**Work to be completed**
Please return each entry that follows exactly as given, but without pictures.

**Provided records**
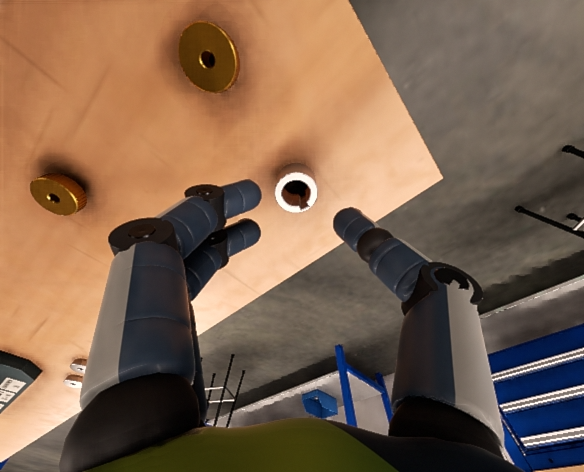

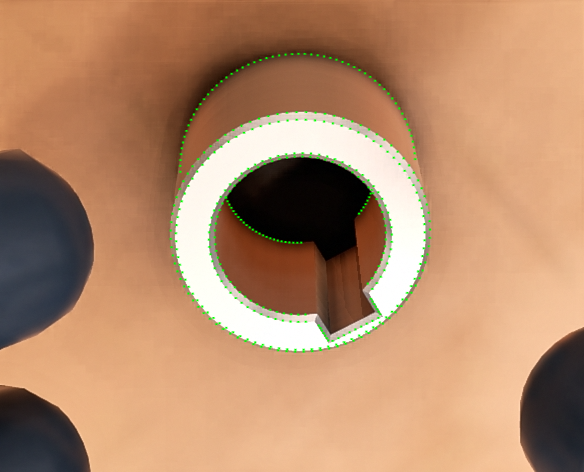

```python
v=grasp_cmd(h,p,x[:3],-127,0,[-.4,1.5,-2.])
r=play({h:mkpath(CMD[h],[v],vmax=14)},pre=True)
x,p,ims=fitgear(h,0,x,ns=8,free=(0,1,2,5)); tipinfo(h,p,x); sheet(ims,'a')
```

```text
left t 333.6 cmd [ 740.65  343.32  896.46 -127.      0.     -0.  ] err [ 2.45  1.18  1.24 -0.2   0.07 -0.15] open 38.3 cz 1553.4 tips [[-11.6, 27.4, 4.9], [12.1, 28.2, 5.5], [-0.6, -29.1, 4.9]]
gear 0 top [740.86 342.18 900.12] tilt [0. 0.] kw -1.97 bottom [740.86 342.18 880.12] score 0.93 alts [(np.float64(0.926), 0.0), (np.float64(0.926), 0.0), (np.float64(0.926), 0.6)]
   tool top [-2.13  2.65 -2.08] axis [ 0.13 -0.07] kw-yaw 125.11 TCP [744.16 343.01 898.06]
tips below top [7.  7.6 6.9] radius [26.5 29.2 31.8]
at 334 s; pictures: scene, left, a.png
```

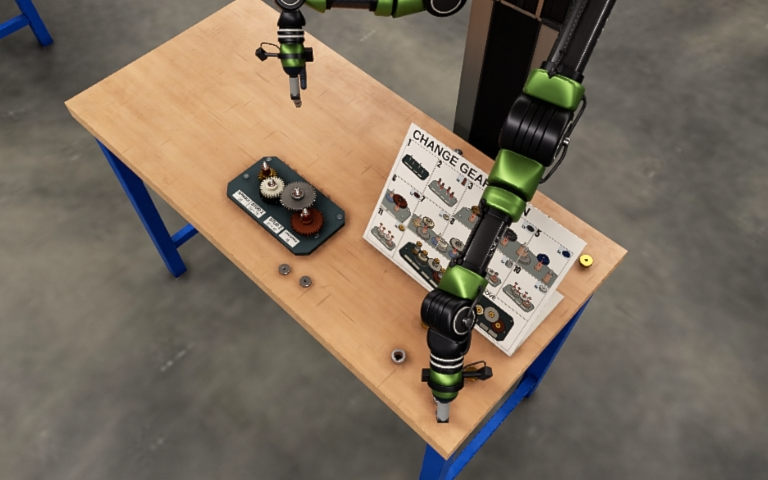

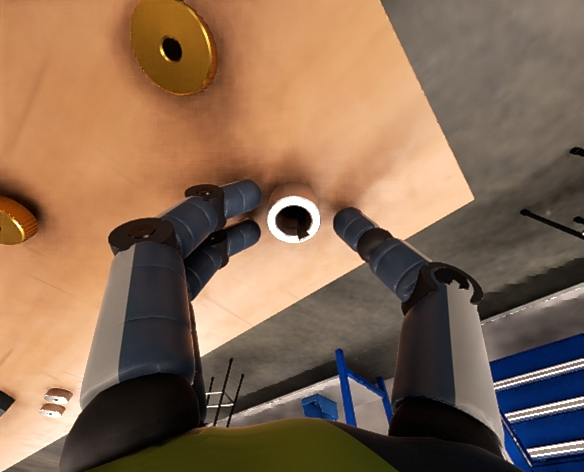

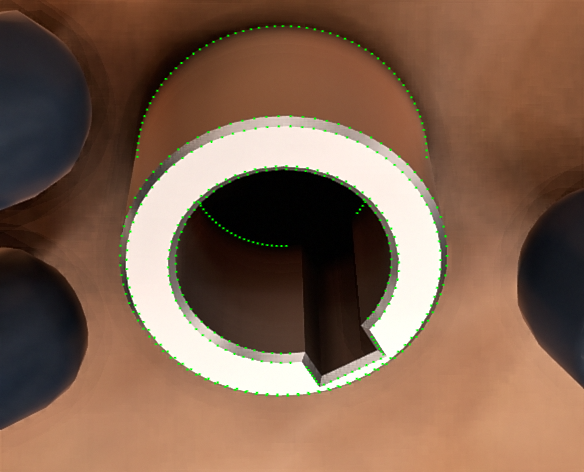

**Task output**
```python
v=grasp_cmd(h,p,x[:3],-127,0,[-.4,1.5,-2.])
r=play({h:mkpath(CMD[h],[v],vmax=14)},pre=True)
x,p,ims=fitgear(h,0,x,ns=8,free=(0,1,2,5)); tipinfo(h,p,x); sheet(ims,'a')
```

```text
left t 333.6 cmd [ 740.65  343.32  896.46 -127.      0.     -0.  ] err [ 2.45  1.18  1.24 -0.2   0.07 -0.15] open 38.3 cz 1553.4 tips [[-11.6, 27.4, 4.9], [12.1, 28.2, 5.5], [-0.6, -29.1, 4.9]]
gear 0 top [740.86 342.18 900.12] tilt [0. 0.] kw -1.97 bottom [740.86 342.18 880.12] score 0.93 alts [(np.float64(0.926), 0.0), (np.float64(0.926), 0.0), (np.float64(0.926), 0.6)]
   tool top [-2.13  2.65 -2.08] axis [ 0.13 -0.07] kw-yaw 125.11 TCP [744.16 343.01 898.06]
tips below top [7.  7.6 6.9] radius [26.5 29.2 31.8]
at 334 s; pictures: scene, left, a.png
```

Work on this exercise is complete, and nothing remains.